I’m no Lennon, McCartney, no Neil Young or Bob Dylan. I’m no Prince or Page and Plant. I’m no Hall & Oates. I never claimed to have written the great American pop song. However I know what I like. I have good taste. I know what sounds good.
Sure music is subjective. The best way I heard it put was by my drummer friend Vic. “You can’t say song is bad. It’s like telling a painter he used the wrong color of orange.”
For me, orange is hooks. I love hooks. Hooks can be in any kind of music: country, classical, pop, hip-hop, rock, jazz and blues. It doesn’t matter the genre. For me what matters is a hook.
What’s a hook? It could be lyric, a guitar riff, a drum fill a melody. It’s a part that stays with you, that you remember after one listen.

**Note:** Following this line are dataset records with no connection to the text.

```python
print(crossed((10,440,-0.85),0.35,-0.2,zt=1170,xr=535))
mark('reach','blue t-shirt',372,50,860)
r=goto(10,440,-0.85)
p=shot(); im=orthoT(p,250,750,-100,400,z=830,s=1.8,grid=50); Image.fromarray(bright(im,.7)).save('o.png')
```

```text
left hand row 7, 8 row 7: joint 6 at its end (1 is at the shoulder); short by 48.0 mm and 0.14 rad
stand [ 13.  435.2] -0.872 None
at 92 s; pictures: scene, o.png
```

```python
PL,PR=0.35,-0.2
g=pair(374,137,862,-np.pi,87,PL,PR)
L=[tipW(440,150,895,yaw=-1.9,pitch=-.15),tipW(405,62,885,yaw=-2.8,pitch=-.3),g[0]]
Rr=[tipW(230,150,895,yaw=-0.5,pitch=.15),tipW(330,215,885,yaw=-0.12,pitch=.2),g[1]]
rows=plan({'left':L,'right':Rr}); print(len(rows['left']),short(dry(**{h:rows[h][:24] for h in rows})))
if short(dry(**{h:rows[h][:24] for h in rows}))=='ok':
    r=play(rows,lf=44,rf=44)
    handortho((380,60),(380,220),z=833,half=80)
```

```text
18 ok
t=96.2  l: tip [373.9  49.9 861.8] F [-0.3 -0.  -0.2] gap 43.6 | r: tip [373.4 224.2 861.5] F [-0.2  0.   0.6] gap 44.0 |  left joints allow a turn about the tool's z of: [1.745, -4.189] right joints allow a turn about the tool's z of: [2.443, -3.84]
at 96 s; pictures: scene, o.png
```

The Beatles were masters of hooks. Many of their verses and choruses were all hooks. Look at “Can’t Buy Me Love,” for example. The very first notes of the song are the hook. Bam! “Can’t Buy Me Love!” and you’re sold.
Another band that knew about hooks was INXS. Check out, “Need You Tonight.” There is a lyrical hook, a keyboard hook and drum hook all on the chorus. I love it. Pure pop greatness. Why else has that song stood the test of time?
I won’t leave out the MCs. Biggie Smalls, hook master. If I said, “I like it when you call me Big Papa,” I think you’d be able to say the next line, right? Yes, I know you would. They sampled from The Isley Brothers on the music but that speaks to Puff Daddy’s knowledge of hooks.
You know who else gets hooks are modern Christan artists. That music is so well-written and loaded with hooks. Every song is so easy to sing with memorable lyrics and melodies. Almost all of them are anthems with expectant verses that give birth to arena-sized choruses.
One last example is Shania Twain, especially on her last record, “Up.” She and Mutt Lange wrote some lasting pop songs. One of my favorites is “I’m Gonna Getcha Good.” Almost every song on the record could’ve been a single on the radio.
I’m so over bands that are great musicians yet have no hooks. I see it over and over and over. I’m not going to call anyone out. But I’m making a call out. Don’t bore with me good playing and showmanship. I want songs. Songs I can remember. Give me something I can use. I feel like the craft of writing good hooks is lost right now.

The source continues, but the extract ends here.